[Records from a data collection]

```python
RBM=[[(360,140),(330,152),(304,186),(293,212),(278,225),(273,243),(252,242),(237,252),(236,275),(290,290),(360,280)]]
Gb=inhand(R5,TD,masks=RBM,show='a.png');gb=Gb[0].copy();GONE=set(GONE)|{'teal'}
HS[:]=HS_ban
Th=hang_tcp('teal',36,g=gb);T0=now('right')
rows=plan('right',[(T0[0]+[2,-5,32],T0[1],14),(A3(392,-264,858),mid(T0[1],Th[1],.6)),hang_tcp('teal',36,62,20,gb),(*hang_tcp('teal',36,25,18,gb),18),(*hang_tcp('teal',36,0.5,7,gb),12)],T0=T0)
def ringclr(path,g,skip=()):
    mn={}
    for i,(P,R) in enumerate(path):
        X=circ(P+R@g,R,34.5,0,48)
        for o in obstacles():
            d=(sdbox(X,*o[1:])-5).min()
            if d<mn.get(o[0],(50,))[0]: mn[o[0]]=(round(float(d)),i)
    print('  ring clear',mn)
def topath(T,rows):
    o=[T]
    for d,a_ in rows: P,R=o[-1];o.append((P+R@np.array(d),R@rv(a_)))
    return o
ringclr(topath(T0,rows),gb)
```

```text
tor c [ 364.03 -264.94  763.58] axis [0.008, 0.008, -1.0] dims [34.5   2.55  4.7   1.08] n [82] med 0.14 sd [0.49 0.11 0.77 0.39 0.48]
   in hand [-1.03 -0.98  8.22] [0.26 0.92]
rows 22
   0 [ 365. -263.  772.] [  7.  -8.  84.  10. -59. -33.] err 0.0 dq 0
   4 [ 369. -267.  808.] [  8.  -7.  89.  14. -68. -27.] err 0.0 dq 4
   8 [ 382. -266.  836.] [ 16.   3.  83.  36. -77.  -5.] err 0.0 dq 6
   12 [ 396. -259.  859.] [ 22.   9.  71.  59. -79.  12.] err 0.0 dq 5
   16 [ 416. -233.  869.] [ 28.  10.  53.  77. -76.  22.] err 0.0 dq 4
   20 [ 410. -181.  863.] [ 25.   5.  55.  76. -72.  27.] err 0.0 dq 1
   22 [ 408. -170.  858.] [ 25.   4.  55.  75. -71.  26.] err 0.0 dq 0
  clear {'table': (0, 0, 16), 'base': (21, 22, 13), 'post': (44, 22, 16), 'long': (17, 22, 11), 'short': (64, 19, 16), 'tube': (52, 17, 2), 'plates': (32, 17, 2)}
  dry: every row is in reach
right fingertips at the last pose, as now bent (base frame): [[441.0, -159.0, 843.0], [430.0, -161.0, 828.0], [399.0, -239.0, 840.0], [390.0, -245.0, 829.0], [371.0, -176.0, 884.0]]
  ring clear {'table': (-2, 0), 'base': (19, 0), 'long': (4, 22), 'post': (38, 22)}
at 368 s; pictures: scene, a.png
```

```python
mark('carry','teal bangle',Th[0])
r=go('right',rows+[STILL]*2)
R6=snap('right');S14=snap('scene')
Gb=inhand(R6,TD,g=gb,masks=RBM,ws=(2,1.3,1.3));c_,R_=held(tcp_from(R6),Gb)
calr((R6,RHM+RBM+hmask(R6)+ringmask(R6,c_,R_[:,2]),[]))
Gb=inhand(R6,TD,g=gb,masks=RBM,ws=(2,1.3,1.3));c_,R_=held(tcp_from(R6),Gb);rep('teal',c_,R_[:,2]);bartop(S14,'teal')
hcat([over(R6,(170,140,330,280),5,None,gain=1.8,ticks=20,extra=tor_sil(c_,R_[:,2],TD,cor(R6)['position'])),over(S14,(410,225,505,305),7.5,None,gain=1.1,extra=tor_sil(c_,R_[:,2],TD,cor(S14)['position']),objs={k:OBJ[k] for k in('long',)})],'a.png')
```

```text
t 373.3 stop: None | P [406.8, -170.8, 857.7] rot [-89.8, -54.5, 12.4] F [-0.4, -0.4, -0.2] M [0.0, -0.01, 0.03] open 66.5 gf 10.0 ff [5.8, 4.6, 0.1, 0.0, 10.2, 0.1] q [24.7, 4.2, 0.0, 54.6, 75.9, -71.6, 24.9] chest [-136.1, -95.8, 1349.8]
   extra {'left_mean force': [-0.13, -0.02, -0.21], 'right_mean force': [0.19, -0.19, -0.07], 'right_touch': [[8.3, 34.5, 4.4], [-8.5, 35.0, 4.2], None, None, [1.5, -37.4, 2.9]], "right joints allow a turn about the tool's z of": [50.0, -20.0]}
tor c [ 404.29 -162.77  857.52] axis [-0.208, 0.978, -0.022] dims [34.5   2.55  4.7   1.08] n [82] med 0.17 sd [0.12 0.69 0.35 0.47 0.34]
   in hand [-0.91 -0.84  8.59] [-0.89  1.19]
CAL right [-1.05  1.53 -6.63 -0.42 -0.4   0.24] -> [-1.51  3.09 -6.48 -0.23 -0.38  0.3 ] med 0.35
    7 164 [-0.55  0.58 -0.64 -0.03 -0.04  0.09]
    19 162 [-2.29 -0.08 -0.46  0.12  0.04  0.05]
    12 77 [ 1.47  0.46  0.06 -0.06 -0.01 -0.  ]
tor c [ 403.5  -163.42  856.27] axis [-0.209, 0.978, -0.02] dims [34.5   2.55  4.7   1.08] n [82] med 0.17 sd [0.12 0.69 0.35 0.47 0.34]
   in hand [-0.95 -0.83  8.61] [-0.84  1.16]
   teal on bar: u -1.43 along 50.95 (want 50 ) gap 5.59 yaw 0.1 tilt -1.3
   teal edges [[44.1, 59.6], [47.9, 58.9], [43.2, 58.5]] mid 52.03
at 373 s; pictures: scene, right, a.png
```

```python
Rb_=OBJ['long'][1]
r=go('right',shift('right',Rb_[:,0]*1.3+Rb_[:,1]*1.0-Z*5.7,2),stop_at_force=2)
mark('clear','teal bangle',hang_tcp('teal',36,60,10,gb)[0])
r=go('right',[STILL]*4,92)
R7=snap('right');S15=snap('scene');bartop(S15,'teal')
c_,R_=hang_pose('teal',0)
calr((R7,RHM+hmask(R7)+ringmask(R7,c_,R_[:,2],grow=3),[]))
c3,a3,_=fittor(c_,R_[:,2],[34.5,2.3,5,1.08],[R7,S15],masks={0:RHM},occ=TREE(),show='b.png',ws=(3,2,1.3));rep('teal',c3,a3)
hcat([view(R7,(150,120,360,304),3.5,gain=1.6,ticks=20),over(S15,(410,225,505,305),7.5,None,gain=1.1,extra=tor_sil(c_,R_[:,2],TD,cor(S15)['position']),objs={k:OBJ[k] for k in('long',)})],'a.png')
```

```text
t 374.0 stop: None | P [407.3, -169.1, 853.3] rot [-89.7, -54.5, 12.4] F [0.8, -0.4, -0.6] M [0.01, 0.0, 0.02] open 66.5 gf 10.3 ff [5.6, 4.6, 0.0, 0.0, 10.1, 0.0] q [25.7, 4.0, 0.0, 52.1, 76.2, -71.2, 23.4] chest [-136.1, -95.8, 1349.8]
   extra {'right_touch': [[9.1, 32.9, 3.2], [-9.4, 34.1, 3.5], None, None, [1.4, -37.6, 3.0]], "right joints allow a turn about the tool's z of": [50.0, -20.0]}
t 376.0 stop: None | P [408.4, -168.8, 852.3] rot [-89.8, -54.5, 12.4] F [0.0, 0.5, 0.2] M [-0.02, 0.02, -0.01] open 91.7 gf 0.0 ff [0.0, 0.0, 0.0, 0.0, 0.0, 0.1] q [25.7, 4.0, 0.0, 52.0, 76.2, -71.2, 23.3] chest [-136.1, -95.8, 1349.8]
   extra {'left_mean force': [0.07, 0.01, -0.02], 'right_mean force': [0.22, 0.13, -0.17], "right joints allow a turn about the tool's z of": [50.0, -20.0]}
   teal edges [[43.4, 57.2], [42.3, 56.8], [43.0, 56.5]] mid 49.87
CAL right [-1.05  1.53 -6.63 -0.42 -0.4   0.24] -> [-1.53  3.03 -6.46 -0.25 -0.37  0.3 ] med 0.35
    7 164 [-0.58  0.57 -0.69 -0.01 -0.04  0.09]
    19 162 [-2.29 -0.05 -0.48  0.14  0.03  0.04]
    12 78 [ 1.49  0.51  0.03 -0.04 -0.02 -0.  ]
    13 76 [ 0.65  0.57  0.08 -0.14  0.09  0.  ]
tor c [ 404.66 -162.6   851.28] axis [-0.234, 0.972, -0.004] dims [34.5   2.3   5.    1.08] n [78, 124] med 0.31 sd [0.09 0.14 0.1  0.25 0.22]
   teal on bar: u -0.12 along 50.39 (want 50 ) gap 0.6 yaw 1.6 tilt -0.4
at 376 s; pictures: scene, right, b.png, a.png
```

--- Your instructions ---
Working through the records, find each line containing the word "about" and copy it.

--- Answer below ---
   extra {'left_mean force': [-0.13, -0.02, -0.21], 'right_mean force': [0.19, -0.19, -0.07], 'right_touch': [[8.3, 34.5, 4.4], [-8.5, 35.0, 4.2], None, None, [1.5, -37.4, 2.9]], "right joints allow a turn about the tool's z of": [50.0, -20.0]}
   extra {'right_touch': [[9.1, 32.9, 3.2], [-9.4, 34.1, 3.5], None, None, [1.4, -37.6, 3.0]], "right joints allow a turn about the tool's z of": [50.0, -20.0]}
   extra {'left_mean force': [0.07, 0.01, -0.02], 'right_mean force': [0.22, 0.13, -0.17], "right joints allow a turn about the tool's z of": [50.0, -20.0]}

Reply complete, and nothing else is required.